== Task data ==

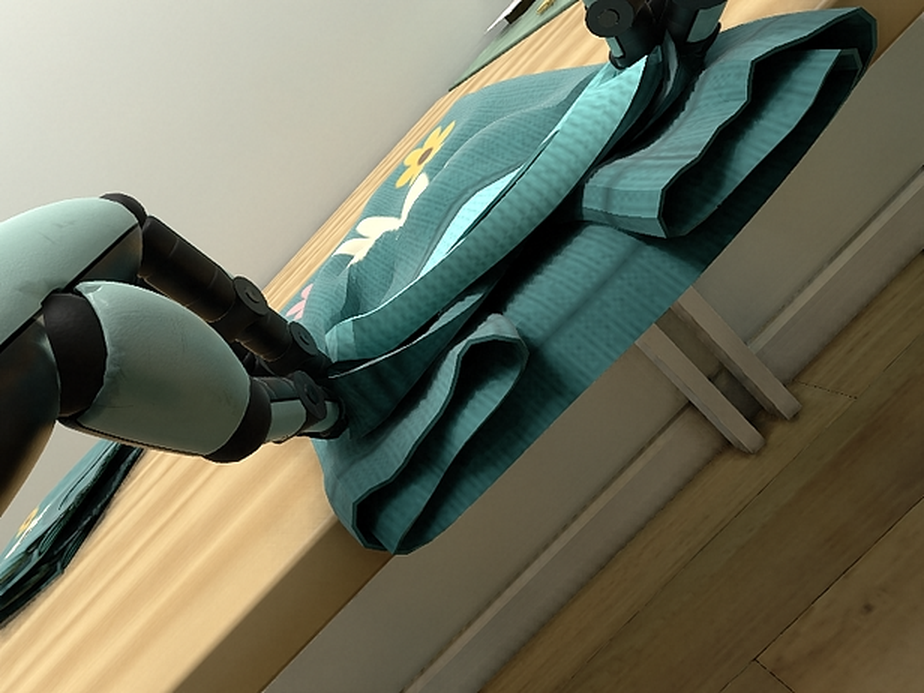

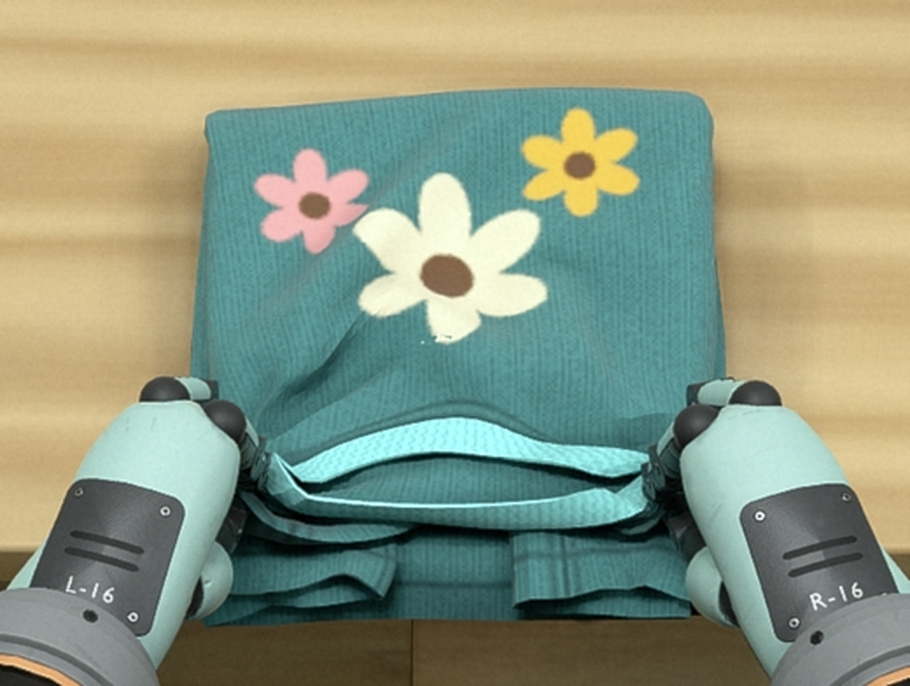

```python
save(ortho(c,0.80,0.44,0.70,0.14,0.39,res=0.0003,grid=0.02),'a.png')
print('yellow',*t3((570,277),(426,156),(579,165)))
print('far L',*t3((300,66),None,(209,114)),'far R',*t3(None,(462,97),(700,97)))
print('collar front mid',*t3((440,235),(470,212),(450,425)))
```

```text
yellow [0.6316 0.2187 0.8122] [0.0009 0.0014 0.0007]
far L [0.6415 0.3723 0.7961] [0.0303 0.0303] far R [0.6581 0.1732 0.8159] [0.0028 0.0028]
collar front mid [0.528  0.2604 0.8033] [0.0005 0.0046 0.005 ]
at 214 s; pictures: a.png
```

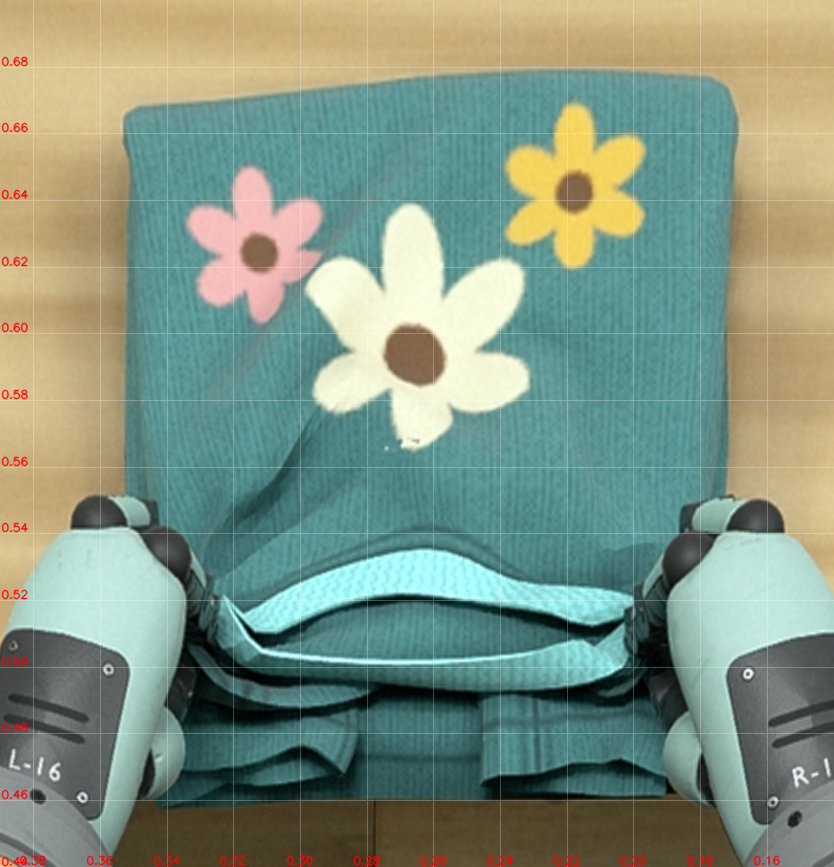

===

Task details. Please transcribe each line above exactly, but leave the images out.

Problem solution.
```python
save(ortho(c,0.80,0.44,0.70,0.14,0.39,res=0.0003,grid=0.02),'a.png')
print('yellow',*t3((570,277),(426,156),(579,165)))
print('far L',*t3((300,66),None,(209,114)),'far R',*t3(None,(462,97),(700,97)))
print('collar front mid',*t3((440,235),(470,212),(450,425)))
```

```text
yellow [0.6316 0.2187 0.8122] [0.0009 0.0014 0.0007]
far L [0.6415 0.3723 0.7961] [0.0303 0.0303] far R [0.6581 0.1732 0.8159] [0.0028 0.0028]
collar front mid [0.528  0.2604 0.8033] [0.0005 0.0046 0.005 ]
at 214 s; pictures: a.png
```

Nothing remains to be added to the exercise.